Isolation von Protoplasten aus Geweben von 14-Tage alte Keimlinge von Arabidopsis thaliana</em
Summary
Dieses Video zeigt ein Verfahren zur Isolierung von intakten Protoplasten aus Geweben des 14-Tage alte Keimlinge von Arabidopsis. Da die isolierten Protoplasten intakt bleiben für mindestens 96h und sind aus Sämlingen statt einer Monate alten reifen Pflanzen isoliert, beschleunigt dieses Verfahren Assays erfordert intakte Protoplasten.
Abstract
Protoplasten sind Pflanzenzellen, die hatten ihre Zellwände enzymatisch entfernt haben. Isolation von Protoplasten aus verschiedenen pflanzlichen Geweben wurde erstmals berichtet, mehr als 40 Jahren<sup> 1</sup> Und hat sich seitdem so angepasst, dass eine Vielzahl von zellulären Prozessen, wie subzelluläre Lokalisierung von Proteinen, die Isolierung von intakten Organellen und gezielte Gen-Inaktivierung durch doppelsträngige RNA-Interferenz (RNAi)-Studie<sup> 2-5</sup>. Die meisten der Protoplastenisolierung Protokolle verwenden Blattgewebe von reifen Arabidopsis (zB 35-Tage alte Pflanzen)<sup> 2-4</sup>. Wir modifizierten bestehenden Protokollen durch den Einsatz von 14-Tage alten Arabidopsis-Keimlinge. In diesem Verfahren ergab ein Gramm 14-Tage alte Keimlinge 5 10<sup> 6</sup> -10<sup> 7</sup> Protoplasten, dass intakte mindestens 96 Stunden bleiben. Die Ausbeute an Protoplasten aus Sämlingen ist vergleichbar mit Zubereitungen aus Blättern von Arabidopsis reifen, sondern von 35-36 Tagen, Isolierung von Protoplasten wird in 15 Tagen abgeschlossen. Dies ermöglicht die Verringerung der Zeit und das Wachstum münden, die für die Isolierung von Protoplasten, wenn reifen Pflanzen verwendet werden, erforderlich sind, und beschleunigt den Downstream Studien, dass intakte Protoplasten erfordern.
Protocol
Discussion
Um die hohe Ausbeute an intakten Protoplasten ist es sehr wichtig, um Start-up mit gesunden Pflanzen.

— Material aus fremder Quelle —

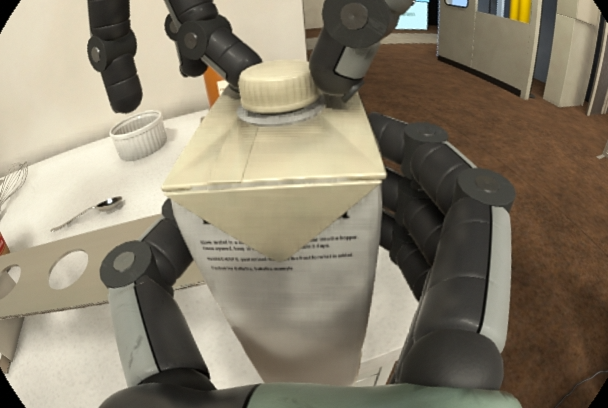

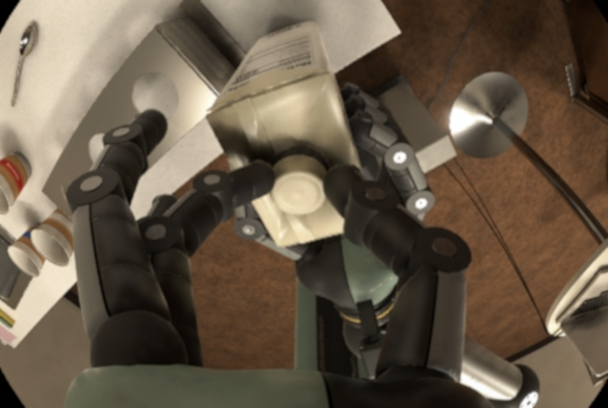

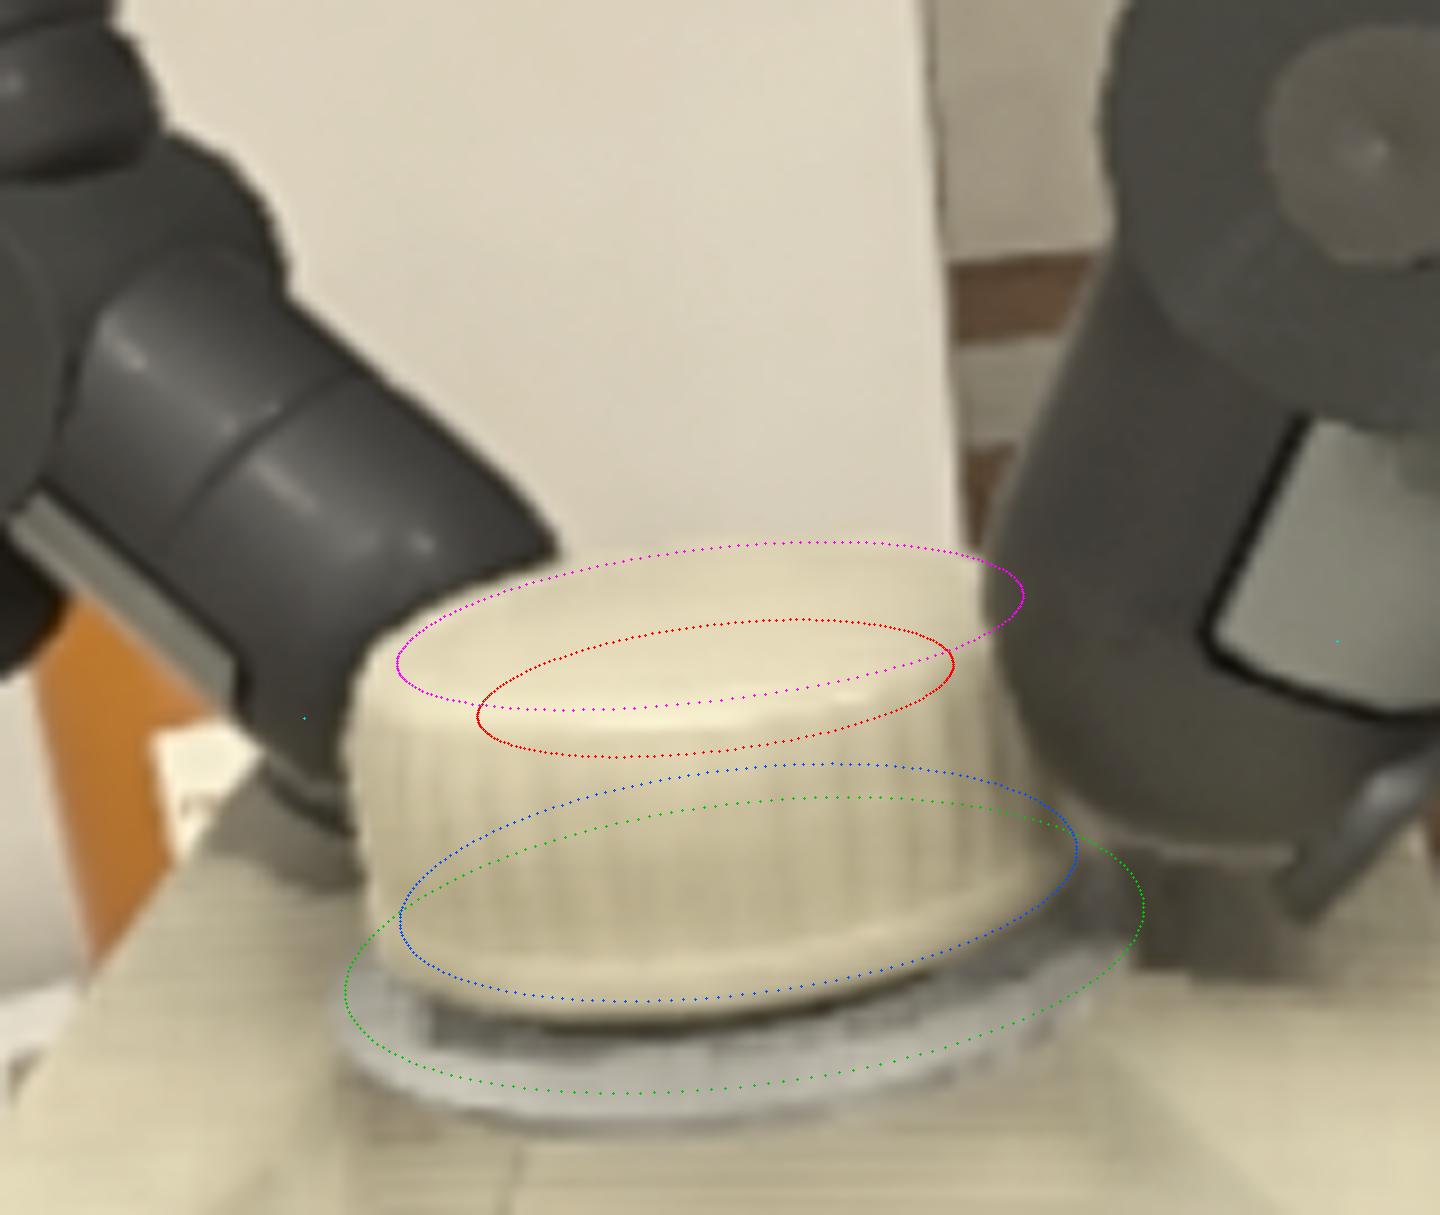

Verwenden Sie Filter-sterilisiert Lösungen für die Isolierung von Protoplasten. Beachten Sie, dass Protoplasten zerbrechlich sind. Deshalb, wenn Sie Handling Protoplasten, nicht zu verwechseln, Pipette oder Wirbel zu heftig, da es bremst sie. Stattdessen mischen Protoplasten durch langsam drehende oder Abkleben der Zentrifugenröhrchen. Die beschriebene Vorgehensweise ergeben intakte Protoplasten, die lebensfähig sin…
Divulgazioni
The authors have nothing to disclose.
Acknowledgements
Diese Arbeit wurde von der Cornell University Agricultural Experiment Station (CUAES) NYC-125433 Hatch Grant und Cornell unterstützt Start-Up zum OKV gewährten Zuschusses
Materials
| Material Name | Tipo | Company | Catalogue Number | Comment |
|---|---|---|---|---|
| Murashige and Skoog Basal Salt Mixture (MS) | Sigma | M5524 | ||
| Agar | Sigma | A1296 | ||
| Petri Dishes (100x15mm) | Kreckeler Scientific | 82-4001 | ||
| Cellulase (Onozuka R‐10) | RPI Corp | C32200 | ||
| Macerozyme (R10) | RPI Corp | M22010 | ||
| Cheesecloth wipes | Fisher Scientific | 06-665-29 | ||
| Lab Rotator | Fisher Scientific | 1167152Q | ||
| Allegra X‐15R Centrifuge | VWR | 392932 | ||
| Axioskop2 Plus Microscope | Zeiss |
Riferimenti
- Cocking, E. C. A Method for the Isolation of Plant Protoplasts and Vacuoles. Nature. 187, 962-963 (1960).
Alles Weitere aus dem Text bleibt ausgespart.